We’re not even half-way through and 2020 has been a hell of a year. Normally, 20/20 denotes crystal clear vision and clarity of thought. Not this year. Everything just gets more and more upsetting and emotions are in turmoil: fear for health, loved ones, livelihoods has been overlaid with outrage, anger at racial injustice and the murder of innocent people in broad daylight and so many instances of leadership that incite rather than unite.
Emotional turmoil is exhausting. The extra adrenaline released into your system can cause anything from muscle pain, headaches, anxiety, sleepless nights. Left unchecked, emotional pain can cause depletion of mental and physical energy, running you into the ground.

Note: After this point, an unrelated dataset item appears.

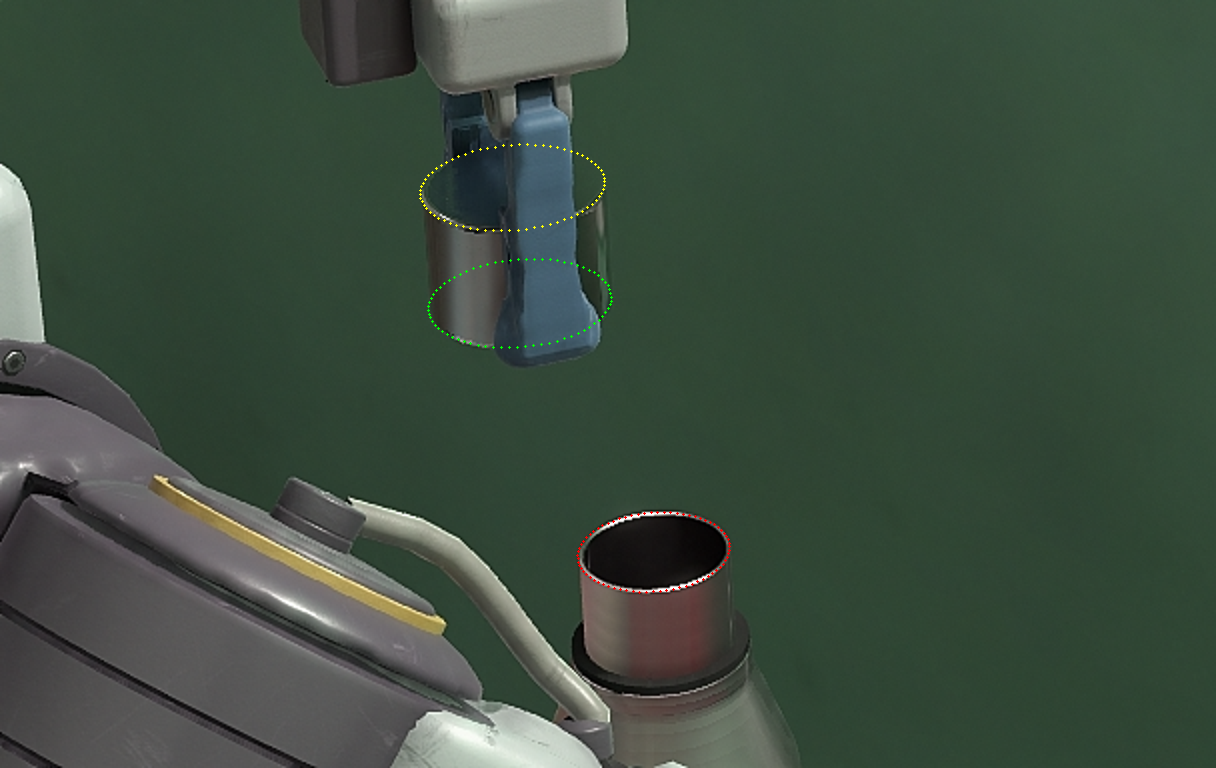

But what can you do if there are no easy or immediate answers to what’s causing emotional turmoil? Here is an exercise I hope will help:
1. Stop for a moment, be present with yourself (close your eyes if it helps) and ask, ‘What is here now?’ Take five minutes to note what you are really feeling. If it’s lots of different things, take time to identify those different thoughts.

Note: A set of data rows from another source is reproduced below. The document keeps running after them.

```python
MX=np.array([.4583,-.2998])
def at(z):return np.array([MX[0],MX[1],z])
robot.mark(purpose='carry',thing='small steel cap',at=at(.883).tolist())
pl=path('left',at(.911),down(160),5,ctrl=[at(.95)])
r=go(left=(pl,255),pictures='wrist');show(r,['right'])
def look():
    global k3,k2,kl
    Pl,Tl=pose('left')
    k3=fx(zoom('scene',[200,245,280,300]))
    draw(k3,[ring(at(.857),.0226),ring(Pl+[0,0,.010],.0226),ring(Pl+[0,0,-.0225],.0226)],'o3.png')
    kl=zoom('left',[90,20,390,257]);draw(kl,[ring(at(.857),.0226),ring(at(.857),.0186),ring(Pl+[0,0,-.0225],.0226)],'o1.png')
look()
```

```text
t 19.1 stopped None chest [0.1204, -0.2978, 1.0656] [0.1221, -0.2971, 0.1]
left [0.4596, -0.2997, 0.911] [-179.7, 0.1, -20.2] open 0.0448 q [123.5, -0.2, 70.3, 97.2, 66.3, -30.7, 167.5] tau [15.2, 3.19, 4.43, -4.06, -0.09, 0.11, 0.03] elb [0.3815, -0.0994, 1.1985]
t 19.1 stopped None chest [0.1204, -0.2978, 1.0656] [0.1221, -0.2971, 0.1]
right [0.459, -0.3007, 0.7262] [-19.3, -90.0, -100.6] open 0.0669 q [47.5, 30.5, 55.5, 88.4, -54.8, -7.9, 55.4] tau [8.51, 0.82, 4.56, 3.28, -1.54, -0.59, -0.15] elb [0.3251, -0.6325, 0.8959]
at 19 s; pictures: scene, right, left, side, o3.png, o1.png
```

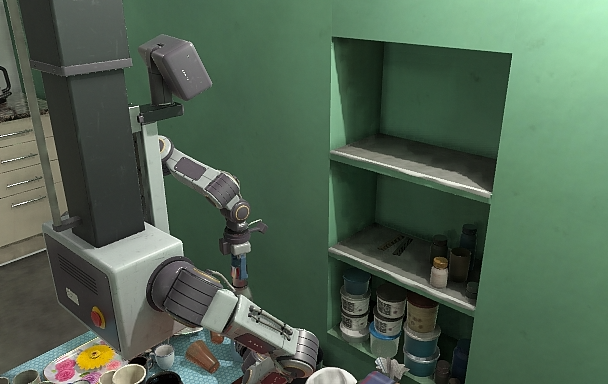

2. Where do you feel it? Your guts, your heart, your throat? The body, mind, spirit connection is not to be ignored. And if you don’t believe that, think of what happens to your stomach when you are feeling nervous or frightened! Pay the areas you feel it attention and notice how that feeling manifests there: is it heartache, deep unease in the belly?
3. Process each feeling. Don’t squish, judge or reason away any of them. Even the uncomfortable ones. Listen and fathom out what the feeling is telling you and expressing. Give each one the airtime it deserves.

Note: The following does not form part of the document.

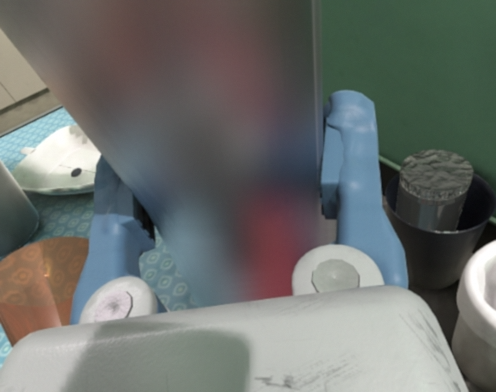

4. Take time to understand the value each of those feelings represent: anger is easy to link to injustice; but you might feel anger for not doing the right thing; fear of speaking out when taking a stand is important to you? What else? What values have been stepped on? Clarify those values.
5. What is possible from here? This question really helps if you have been feeling helpless or lost as to what to do. Whether it’s tiny or seismic, what is possible from here?
6. Finally, remember that saying, ‘you can’t pour from an empty cup’. What do you honestly need right now – sleep, love, comfort food? Courage, support, allies and the understanding of others? Everyone is different with different needs. Make sure you respect yours. Do what you can to fill that cup.